By Jack James
The Gem Movie Theater was located on the southwest corner of Main Street and Davis. It was quite an operation!
The long brick building was first owned by Charlie and Lou Moore. A general store operated by Mr. Moore and Jim Ingram ran in that building for several years. Then the store changed hands for many, many times until Mr. Lacey Berkley bought out the stock from its last renter, Vin Farmer. Berkley ran a grocery store there himself for several years. He rented the building for twelve dollars a month. After one year of operation, Berkley purchased the building.

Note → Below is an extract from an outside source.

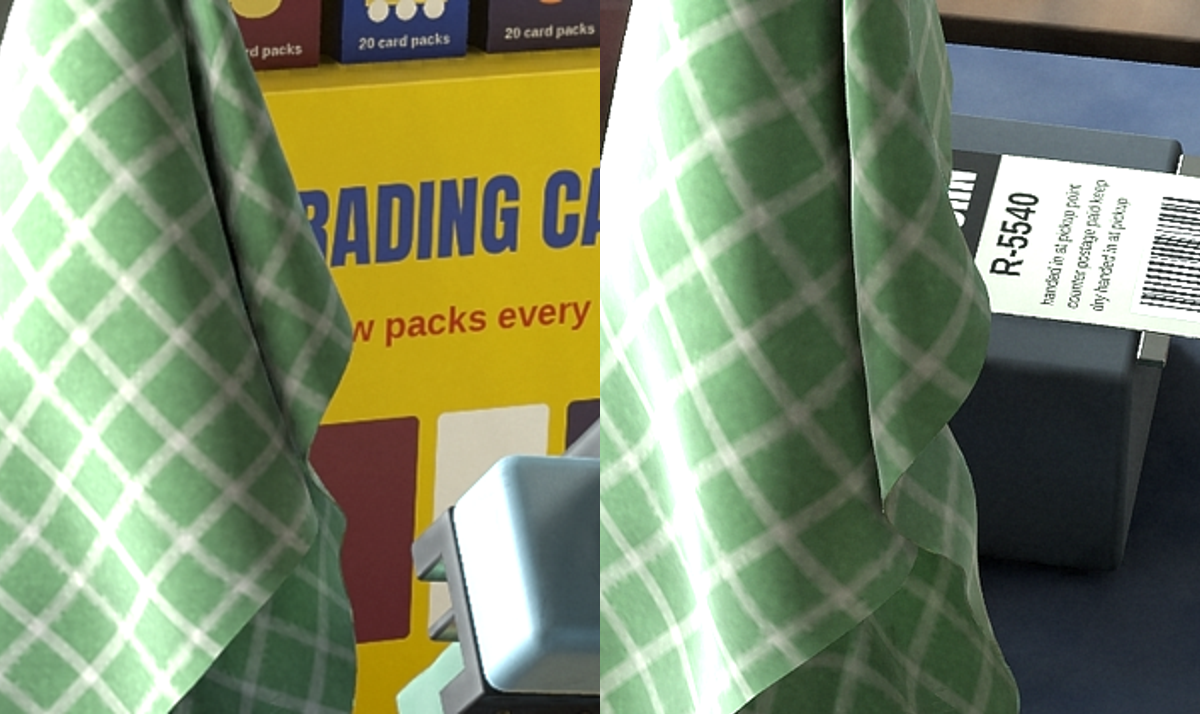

In the 1930s, Berkley was approached by Clint Dunn who wanted to curtain off the back of the store and run a movie theater. Dunn used to show silent films on the side of the livery stables downtown. Feeling adventurous and spurred by the idea of talking moving pictures, the men moved the feed sacks and grocery goods to the back of the store and then they were in business. Customers sat on homemade benches and, many nights the building was so crowded that they had to sit on the wood planked floor. Business was so good that they moved the store to the building next door so they could use the entire building as a theater. They opened the doors two days a week on Saturdays and Tuesdays, showing a different film on each night. The admission price was ten cents.
Sometimes kids would sneak into the movies by hiding in the sacks and shelves of the store behind the curtain. The kids would quietly sneak from behind the curtain and sit in the floor in the front when the lights were dimmed and the movie began. Berkley was on constant guard. Several citizens of the area recalled that Berkley caught one of the boys one night who had stolen their way into the theater. Berkley gave him a spanking with an eighteen inch piece of boot strap leather in front of the entire movie crowd.
The theater was bought out eventually and to a man named Carl Dozier. The theater was IN business in Lavaca. The death toll for the Gem Theater, like many other area small town theaters, was the popularity of television in the 1950s. Someone once said, “People quit coming to the movies when the movies started coming to them.” Also, after World War II, the people gained in prosperity and were able to afford vehicles that could make the trip to Fort Smith without much problem. This began the decline of not only the Gem Theater but in local mom-and-pop grocery stores as well.
In the last four years of business, the building was used as a karate club, a fabric shop and a western store. Berkley sold the building to Leon Brown in 1972. Brown sold the place for $3000 to Roger Cook just a few months before he had the building torn down.
The property, along with others along Main Street on that block, is now the location of the beautiful Farmer’s Bank.
Joe Chronister recalled in a conversation about the theater that the admission fee was slowly raised to fifty-cents before the movie theater closed. That’s good money for a ticket in a small town in the mid-century. There were people telling stories of their times there and the movies they saw. Some told of their first date at their theater, about the nervousness they had. There were dates with future wives and husbands. The memories are good ones for everyone I have spoken to about it.